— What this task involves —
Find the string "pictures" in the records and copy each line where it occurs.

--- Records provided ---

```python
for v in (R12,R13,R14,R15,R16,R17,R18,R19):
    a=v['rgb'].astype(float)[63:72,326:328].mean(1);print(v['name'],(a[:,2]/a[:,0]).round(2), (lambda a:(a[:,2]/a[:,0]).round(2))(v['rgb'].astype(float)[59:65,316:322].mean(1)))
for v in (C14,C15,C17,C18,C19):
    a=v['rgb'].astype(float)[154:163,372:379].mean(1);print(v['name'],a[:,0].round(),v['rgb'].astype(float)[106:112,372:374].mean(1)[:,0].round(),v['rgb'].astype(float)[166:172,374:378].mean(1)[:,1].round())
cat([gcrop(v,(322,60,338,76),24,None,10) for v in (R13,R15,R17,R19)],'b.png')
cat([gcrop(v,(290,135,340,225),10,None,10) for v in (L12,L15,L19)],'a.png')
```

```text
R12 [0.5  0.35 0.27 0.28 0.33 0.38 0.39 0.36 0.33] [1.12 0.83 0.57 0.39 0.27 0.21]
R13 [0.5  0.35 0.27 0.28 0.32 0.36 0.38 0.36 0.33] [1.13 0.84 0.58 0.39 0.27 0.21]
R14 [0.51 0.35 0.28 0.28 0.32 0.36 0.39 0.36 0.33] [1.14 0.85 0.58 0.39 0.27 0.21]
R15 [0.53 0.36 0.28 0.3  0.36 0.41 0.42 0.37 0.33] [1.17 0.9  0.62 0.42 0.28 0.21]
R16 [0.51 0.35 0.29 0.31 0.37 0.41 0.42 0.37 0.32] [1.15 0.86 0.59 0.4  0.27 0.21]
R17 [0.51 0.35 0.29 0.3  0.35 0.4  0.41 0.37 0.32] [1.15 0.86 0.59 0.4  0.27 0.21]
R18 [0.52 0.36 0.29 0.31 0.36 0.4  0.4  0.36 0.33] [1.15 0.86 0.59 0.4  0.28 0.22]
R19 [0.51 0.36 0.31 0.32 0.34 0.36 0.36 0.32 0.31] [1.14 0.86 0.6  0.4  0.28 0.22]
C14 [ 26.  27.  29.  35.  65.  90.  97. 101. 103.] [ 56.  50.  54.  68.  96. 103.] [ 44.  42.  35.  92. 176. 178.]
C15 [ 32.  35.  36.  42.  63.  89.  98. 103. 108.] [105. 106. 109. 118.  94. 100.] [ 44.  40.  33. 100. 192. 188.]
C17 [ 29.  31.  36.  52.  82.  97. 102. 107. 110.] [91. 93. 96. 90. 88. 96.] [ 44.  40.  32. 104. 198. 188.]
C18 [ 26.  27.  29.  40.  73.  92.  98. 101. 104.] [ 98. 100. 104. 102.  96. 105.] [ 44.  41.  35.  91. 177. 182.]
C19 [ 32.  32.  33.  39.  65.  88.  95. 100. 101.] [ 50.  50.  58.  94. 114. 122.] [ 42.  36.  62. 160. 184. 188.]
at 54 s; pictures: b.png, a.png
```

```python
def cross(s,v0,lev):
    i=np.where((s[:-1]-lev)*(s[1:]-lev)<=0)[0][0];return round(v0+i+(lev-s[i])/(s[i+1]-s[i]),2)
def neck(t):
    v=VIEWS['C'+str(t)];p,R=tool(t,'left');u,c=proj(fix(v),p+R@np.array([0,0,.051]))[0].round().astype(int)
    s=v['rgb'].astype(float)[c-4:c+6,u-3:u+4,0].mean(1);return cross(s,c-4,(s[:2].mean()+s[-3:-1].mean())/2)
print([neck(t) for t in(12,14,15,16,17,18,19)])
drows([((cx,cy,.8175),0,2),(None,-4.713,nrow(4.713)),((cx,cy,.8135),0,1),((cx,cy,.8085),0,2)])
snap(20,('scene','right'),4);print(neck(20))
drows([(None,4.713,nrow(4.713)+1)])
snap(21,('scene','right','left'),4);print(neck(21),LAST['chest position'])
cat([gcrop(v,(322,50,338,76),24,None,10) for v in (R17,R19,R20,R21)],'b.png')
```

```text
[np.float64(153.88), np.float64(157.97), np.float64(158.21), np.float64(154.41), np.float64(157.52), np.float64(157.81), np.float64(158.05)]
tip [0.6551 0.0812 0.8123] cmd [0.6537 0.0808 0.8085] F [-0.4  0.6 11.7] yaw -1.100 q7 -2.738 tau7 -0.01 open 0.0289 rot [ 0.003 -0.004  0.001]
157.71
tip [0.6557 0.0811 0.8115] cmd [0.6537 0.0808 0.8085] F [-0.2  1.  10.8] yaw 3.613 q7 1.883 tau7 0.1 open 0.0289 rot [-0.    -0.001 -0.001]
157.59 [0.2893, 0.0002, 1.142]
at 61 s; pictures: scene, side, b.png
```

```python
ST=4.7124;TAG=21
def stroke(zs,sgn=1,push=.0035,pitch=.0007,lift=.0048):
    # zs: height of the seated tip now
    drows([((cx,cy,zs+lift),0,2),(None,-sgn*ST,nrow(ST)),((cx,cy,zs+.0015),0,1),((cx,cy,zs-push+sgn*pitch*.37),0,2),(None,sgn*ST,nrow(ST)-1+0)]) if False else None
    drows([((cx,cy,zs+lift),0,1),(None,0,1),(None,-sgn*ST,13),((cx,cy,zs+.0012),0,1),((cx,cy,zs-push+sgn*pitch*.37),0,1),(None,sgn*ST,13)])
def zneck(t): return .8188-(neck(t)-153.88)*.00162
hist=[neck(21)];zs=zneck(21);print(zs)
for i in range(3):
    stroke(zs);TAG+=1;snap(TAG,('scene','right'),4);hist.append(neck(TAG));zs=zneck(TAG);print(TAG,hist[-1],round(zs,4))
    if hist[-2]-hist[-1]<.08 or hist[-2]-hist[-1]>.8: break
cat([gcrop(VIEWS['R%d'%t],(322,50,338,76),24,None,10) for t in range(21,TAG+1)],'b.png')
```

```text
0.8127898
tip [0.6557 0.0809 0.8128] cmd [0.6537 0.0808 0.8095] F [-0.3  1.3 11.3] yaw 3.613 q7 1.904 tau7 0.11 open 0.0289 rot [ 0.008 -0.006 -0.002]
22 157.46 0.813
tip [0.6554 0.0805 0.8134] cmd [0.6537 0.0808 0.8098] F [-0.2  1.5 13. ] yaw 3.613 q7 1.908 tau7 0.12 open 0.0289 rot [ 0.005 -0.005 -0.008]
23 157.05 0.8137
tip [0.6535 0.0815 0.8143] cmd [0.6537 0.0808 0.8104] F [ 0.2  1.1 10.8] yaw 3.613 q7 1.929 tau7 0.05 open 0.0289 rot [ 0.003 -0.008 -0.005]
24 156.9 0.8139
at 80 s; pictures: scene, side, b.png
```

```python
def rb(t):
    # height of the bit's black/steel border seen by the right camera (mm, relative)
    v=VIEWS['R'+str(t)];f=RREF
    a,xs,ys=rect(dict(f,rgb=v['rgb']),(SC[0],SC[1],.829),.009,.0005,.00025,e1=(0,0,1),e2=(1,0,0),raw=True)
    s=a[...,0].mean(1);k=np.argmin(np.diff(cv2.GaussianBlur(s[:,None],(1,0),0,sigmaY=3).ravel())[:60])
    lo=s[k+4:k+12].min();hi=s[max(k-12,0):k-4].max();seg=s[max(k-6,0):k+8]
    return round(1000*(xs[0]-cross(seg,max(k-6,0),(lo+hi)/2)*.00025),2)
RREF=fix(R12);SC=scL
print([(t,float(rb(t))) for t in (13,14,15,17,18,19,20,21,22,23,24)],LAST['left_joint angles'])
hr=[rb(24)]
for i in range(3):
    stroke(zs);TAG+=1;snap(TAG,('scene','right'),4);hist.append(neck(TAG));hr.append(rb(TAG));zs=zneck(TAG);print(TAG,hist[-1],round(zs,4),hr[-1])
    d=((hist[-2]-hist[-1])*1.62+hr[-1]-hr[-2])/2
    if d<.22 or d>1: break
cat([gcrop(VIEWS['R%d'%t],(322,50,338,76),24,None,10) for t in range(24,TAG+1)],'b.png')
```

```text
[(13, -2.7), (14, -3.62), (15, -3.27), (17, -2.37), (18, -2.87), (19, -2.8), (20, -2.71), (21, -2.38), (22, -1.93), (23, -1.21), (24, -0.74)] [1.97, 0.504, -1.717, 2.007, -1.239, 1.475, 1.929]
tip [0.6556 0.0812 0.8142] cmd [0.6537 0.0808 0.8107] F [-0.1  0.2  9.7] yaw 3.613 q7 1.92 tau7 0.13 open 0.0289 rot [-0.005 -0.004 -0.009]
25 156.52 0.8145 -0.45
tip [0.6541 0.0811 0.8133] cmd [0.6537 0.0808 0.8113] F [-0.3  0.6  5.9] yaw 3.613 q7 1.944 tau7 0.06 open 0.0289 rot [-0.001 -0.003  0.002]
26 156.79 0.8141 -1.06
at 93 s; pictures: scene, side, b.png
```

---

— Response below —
at 54 s; pictures: b.png, a.png
at 61 s; pictures: scene, side, b.png
at 80 s; pictures: scene, side, b.png
at 93 s; pictures: scene, side, b.png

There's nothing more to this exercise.